Итак, надпись на шкатулочке, сулившая счастье и богатство, оправдалась; счастье и богатство, хотя и в скромных пределах, сопровождали шаги добряка портного, и когда он слышал о славе молодого султана Омара, которая была на устах у всех, когда он слышал, что этот храбрец стал любимцем и гордостью своего народа и грозой врагов, то прежний принц думал про себя: «А ведь лучше, что я остался портным, потому что честь и слава далеко не безопасны». Так жил Лабакан, довольный собой, уважаемый согражданами, и если игла за это время не потеряла своей силы, то она шьет и по сию пору вечной ниткой доброй феи Адолзаиды.
С восходом солнца караван снялся с места и вскоре достиг Биркет-эль-Гада, или Колодца Пилигримов, откуда до Каира оставалось всего три часа пути. Его прибытия поджидали, и купцы наши были очень обрадованы, увидев выехавших им навстречу из Каира друзей. Они вступили в город через Бебельфальхские ворота, ибо считается добрым знаком при возвращении из Мекки вступать в город через те самые ворота, через которые вступил в него пророк.
На базарной площади четверо турецких купцов распрощались с чужестранцем и греческим купцом Цалевкосом и отправились вместе с друзьями по домам. Цалевкос же указал чужестранцу хороший караван-сарай и пригласил его к себе отобедать. Чужестранец согласился, пообещав придти, как только сменит одежду.
Грек позаботился о том, чтобы как можно лучше попотчевать чужестранца, к которому привязался за время дороги, и когда все яства и напитки были поданы, сел, поджидая гостя.
Наконец по галерее, ведущей к его покоям, раздались медленные и тяжелые шаги. Он встал, чтобы по-дружески приветствовать гостя на пороге; но, отворив дверь, отпрянул в ужасе, ибо перед ним стоял прежний страшный человек в красном плаще; он еще раз взглянул на него, — сомнений быть не могло: та же величественная осанка, та же маска, из которой на него сверкали темные глаза, и тот же затканный золотом красный плащ, столь памятный ему по самым тяжким временам его жизни.
Разноречивые чувства бушевали в груди Цалевкоса; он давно уже примирился с этим образом, сохраненным его памятью, и простил ему, но вид его растравил старые раны, — все долгие часы предсмертной тоски, вся скорбь, отравившая цвет его молодости, вихрем пронеслись перед его духовным взором.

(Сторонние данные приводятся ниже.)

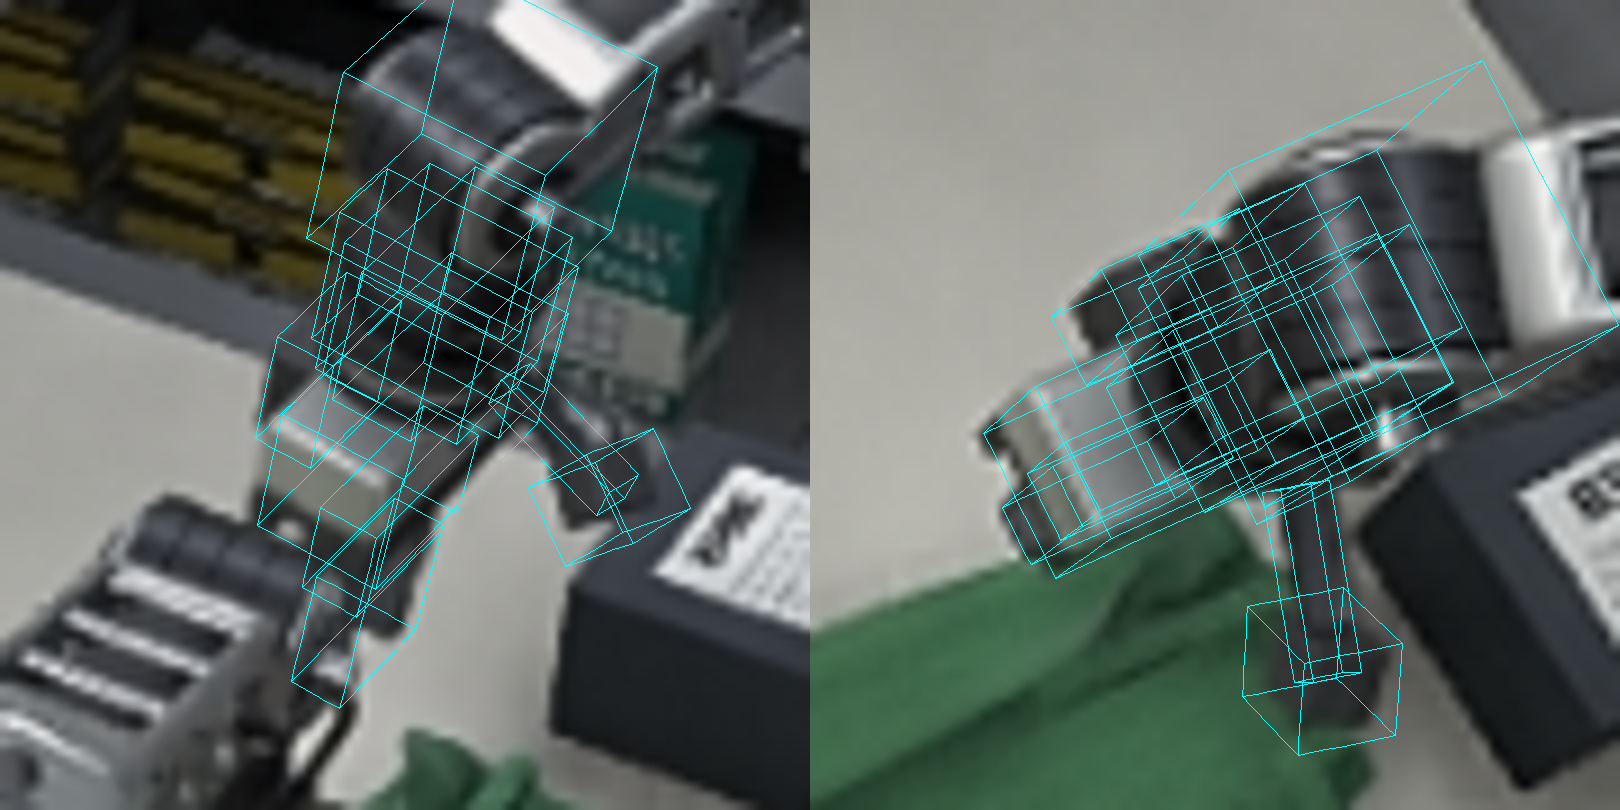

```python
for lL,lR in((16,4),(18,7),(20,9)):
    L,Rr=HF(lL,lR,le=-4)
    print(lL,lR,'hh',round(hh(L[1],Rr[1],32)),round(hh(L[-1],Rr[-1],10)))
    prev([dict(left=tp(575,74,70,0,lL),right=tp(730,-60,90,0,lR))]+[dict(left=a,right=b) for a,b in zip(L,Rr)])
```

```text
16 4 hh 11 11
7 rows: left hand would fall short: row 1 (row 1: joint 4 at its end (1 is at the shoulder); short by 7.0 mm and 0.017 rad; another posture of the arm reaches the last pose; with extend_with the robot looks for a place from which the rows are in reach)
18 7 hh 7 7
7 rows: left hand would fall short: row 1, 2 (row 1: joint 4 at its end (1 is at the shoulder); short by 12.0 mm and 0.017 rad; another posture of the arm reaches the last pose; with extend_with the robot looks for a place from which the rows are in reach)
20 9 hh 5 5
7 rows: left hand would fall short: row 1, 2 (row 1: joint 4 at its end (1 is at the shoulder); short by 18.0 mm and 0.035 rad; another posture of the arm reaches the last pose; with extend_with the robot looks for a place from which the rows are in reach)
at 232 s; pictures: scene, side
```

— «Что надобно тебе, страшный человек? — вскричал грек, меж тем как видение не двигалось с порога. — Поспеши прочь, пока я не проклял тебя!
— Цалевкос! — произнес из-под маски знакомый голос. — Так-то ты принимаешь своего гостя?
Говоривший снял маску, откинул плащ, — то был Селим Барух, чужестранец.
Но Цалевкос не мог придти в себя; его пугал чужестранец, в котором он так явственно увидел незнакомца с Ponte Vecchio, но привычное гостеприимство взяло верх; он жестом пригласил чужестранца к столу.
— Я читаю у тебя в мыслях, — заговорил тот, когда они уселись, — взгляд твой вопрошает меня; я мог бы смолчать и навеки скрыться с глаз твоих, но мне должно оправдаться перед тобой, и потому я решился явиться к тебе в прежнем своем облике, под страхом навлечь на себя твое проклятие. Ты как-то сказал мне: «Вера отцов повелевает мне возлюбить его, ибо он, конечно, несчастнее меня». — Поверь, что это так, и выслушай мое оправдание.